Following graph shows how ironSource’s growth has quickly declined from its previous triple-digit rate:
Obviously, needless to say, investors never like a slowdown in growth, hence the stock has been punished in recent months (although the general cause may be the broad market sell-off).
That quick slowdown (as shown above) is indeed what previously made me a bit cautious, which had led me to wait for the Q4 results for more clarity on the trajectory of the company. But when looking at the guidance, one must conclude that ironSource is proving the bears wrong in just one quarter.
ironSource is initiating guidance for 2022 at $790-820M, which implies up to 48% growth at the high-end of the range. Of course, this may not be incredibly surprising to some given the aforementioned 154% net retention rate.
There are few stocks that can retain a net retention rate at that kind of 150%+ level for any prolonged period of time, so ironSource being one of them indicates that this is a strongly executing company that is operating in a fast-growing market.
For comparison, Unity (U), which is valued at twice or thrice the P/S (despite already being down ~50% from its ATH), recently initiated 2022 guidance at just 36% growth. Unity also has a lower net retention.
More near-term, although one would think that Q1 might be a more seasonally weaker quarter, guidance is initiated at (up to) $185M revenue for (up to) 55% growth, which implies a reacceleration in growth.
In my top 5 growth list, I had remarked its favorable forward P/S of just 10x. However, due to the upside guidance, strong growth and market sell-off, the valuation is quickly shrinking even further. Using the high-end of the range at $820M, ironSource is now valued at less than 6x P/S. In terms of P/E, this translates to ~20x.
Just to provide an indication of how absurdly low this is, advertising stalwart The Trade Desk (TTD) is valued at 20x forward P/S (not P/E) despite having reported about ~25% growth in its latest quarter, which is about half of ironSource’s growth rate. In addition, as mentioned, Unity is valued nearly 3x higher than ironSource despite a lower forward growth rate as well.
Of course, this may indicate that other companies may be grossly overvalued, but clearly ironSource’s risk-reward is, therefore, all the more superior.
For a few more comparisons, I compare ironSource to some of the strongest-growing cloud companies. Although I will make no claim, ironSource should belong in the upper part of this list, the lower part of the list is more representative.
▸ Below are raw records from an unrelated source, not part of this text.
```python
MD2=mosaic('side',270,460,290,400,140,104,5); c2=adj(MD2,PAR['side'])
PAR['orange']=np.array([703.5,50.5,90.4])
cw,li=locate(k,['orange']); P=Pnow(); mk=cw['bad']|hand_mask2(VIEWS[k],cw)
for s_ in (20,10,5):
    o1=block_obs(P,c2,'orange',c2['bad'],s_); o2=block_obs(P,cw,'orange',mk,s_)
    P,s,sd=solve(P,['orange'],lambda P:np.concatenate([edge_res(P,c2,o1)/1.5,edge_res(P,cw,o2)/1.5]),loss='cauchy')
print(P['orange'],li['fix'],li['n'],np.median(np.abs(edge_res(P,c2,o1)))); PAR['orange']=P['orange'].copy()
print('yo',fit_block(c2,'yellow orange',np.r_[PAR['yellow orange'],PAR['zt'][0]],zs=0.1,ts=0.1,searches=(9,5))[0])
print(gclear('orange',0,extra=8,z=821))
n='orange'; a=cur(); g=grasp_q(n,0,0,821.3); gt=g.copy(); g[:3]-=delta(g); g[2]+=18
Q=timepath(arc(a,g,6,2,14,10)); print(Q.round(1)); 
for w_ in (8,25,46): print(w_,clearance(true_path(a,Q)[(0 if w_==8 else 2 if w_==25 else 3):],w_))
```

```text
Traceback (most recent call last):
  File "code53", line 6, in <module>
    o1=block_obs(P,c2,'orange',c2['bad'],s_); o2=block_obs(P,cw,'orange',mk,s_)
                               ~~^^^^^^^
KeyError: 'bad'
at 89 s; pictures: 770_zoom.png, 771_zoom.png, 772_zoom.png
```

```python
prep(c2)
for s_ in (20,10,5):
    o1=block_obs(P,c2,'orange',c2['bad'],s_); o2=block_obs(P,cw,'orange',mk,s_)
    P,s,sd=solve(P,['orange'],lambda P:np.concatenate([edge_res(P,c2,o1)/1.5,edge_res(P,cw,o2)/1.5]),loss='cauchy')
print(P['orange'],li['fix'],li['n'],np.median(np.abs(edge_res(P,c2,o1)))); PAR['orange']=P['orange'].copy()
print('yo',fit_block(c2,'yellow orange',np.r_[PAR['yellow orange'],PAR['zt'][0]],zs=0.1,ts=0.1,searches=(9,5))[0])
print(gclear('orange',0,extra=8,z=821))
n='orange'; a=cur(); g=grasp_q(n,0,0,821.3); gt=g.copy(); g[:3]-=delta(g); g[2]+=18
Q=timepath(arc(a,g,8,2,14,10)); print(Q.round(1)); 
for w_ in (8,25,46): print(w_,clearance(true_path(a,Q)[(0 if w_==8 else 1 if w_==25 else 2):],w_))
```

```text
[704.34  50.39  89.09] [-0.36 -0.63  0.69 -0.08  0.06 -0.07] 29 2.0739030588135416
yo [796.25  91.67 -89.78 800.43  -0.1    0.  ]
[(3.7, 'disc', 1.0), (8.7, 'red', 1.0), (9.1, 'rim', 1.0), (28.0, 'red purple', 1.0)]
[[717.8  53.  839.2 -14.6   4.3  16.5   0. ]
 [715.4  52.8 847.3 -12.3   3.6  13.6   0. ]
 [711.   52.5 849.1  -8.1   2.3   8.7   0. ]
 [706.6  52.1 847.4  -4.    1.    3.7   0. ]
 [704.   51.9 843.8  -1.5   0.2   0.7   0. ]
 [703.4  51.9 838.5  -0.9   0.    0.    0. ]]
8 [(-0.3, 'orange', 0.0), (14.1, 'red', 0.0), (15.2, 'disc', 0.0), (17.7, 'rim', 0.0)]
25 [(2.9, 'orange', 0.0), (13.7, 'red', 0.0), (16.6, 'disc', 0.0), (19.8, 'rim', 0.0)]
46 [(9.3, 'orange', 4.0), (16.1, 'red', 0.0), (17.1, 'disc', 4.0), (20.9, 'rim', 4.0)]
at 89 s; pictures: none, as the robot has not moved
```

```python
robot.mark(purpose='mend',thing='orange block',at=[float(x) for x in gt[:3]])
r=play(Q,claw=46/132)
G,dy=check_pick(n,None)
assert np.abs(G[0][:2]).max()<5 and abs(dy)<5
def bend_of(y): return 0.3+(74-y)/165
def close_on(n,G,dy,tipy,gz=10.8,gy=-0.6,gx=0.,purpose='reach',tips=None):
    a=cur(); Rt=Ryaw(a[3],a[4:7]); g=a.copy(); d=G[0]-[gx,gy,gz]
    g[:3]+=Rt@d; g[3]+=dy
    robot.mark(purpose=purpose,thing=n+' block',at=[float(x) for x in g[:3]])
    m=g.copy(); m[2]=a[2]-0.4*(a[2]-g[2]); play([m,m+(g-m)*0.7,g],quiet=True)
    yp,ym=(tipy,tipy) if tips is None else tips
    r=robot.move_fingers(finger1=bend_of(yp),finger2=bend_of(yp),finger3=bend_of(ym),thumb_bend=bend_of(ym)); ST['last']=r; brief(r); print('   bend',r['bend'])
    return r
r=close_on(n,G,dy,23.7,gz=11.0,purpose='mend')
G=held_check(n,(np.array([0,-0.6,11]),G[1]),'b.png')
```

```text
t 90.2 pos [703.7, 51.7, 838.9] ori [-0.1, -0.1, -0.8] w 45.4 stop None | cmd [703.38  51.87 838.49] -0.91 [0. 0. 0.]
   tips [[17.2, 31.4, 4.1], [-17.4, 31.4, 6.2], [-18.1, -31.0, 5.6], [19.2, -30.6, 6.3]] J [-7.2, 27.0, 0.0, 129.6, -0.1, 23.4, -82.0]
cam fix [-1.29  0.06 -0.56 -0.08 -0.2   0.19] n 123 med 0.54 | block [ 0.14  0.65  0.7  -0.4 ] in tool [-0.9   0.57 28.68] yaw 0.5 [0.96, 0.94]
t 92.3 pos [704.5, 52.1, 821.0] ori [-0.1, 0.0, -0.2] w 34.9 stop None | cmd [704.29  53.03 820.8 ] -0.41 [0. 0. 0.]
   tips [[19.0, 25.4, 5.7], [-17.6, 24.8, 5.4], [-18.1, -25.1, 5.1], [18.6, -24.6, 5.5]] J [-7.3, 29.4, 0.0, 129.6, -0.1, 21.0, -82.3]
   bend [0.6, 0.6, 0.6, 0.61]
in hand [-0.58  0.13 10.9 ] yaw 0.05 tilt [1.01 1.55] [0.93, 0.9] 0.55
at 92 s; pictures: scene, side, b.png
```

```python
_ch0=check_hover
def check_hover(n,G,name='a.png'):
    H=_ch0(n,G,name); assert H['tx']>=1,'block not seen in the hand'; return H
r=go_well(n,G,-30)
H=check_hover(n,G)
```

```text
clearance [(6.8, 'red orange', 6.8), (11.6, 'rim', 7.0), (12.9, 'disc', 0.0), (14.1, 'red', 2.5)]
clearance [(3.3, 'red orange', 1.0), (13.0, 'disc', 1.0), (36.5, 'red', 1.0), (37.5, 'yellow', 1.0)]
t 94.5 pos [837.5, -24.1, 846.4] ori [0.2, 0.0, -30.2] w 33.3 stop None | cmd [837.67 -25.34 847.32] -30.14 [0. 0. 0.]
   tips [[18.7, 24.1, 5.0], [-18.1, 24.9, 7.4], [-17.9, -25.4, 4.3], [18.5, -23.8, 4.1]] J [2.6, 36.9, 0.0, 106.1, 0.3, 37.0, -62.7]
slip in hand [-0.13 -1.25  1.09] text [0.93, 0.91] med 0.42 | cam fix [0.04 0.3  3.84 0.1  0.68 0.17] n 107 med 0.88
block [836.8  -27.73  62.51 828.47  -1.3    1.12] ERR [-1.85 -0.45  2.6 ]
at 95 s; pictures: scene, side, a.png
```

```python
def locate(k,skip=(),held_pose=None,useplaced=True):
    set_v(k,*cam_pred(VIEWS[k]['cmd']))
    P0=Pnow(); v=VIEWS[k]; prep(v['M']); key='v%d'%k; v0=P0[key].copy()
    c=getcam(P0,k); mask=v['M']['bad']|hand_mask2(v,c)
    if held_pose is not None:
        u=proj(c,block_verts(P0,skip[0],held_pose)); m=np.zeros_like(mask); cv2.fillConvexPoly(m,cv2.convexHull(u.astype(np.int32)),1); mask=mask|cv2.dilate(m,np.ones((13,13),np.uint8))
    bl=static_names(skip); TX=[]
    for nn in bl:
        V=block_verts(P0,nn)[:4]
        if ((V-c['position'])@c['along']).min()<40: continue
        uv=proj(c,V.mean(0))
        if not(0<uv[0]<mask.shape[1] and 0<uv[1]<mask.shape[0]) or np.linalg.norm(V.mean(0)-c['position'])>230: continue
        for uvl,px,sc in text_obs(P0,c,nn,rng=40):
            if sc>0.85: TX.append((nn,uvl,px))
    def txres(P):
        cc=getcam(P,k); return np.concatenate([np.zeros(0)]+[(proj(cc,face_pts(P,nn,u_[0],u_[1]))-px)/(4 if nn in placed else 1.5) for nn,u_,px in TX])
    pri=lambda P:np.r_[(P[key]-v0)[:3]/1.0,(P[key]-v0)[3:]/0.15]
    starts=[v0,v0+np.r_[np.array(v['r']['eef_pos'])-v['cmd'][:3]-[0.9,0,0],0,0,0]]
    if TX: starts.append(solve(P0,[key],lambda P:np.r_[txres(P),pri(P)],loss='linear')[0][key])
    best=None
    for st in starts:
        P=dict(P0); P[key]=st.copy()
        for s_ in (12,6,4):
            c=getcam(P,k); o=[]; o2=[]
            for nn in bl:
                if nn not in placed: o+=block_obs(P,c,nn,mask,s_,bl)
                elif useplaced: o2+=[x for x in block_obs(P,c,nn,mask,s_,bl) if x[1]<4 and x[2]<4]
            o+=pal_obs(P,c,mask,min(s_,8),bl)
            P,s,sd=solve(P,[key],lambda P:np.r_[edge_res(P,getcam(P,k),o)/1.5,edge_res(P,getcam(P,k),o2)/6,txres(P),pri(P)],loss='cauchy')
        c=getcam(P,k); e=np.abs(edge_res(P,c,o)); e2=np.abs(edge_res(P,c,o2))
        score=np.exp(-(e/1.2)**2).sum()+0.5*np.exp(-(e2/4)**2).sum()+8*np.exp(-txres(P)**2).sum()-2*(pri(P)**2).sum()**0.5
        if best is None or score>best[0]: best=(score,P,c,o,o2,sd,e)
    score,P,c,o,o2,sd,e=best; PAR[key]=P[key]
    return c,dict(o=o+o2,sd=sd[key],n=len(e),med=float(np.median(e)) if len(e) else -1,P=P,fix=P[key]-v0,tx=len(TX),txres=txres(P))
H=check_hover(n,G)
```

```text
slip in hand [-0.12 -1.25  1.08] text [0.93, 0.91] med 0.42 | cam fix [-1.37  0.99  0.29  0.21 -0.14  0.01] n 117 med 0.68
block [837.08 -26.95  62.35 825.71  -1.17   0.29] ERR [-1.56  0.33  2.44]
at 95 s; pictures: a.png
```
Valuation based on 2022 forward P/S:
- Octa (OKTA): 12x
- Zscaler (ZS): ~25x
- CrowdStrike (CRWD): 24x
- Asana (ASAN): 13x
- Cloudflare (NET): 42x
In terms of valuation and growth profile, two companies I have found that are closest to ironSource are Affirm (AFRM) and Upstart (UPST).
As a last indication of how cheap the stock is, although I haven’t seen any official long-term management guidance, it isn’t completely unthinkable that between 5 and 10 years from now, ironSource’s revenue might become higher than its current market cap.
There seem to be two extremes for IPOs. Some are highly covered and tend to be bid up to extreme valuations. Examples include Beyond Meat (BYND), JFrog (FROG) and Lemonade (LMND) – I own all three stocks, some at a more favorable average cost than others. Another example is Snowflake.
On the other hand, some companies tend to be largely ignored until perhaps quite some time after IPO, until the company has proven itself. Such examples include Palantir (PLTR), MongoDB (MDB), The Trade Desk and Asana.
Given everything discussed above with regards to growth, net retention, profitability, guidance and valuation, I would strongly suggest ironSource belongs in the latter category of companies, and therefore, seems poised for strong shareholder returns. Even without multiple expansion, ironSource’s strong and likely durable growth should be a recipe for a successful investment.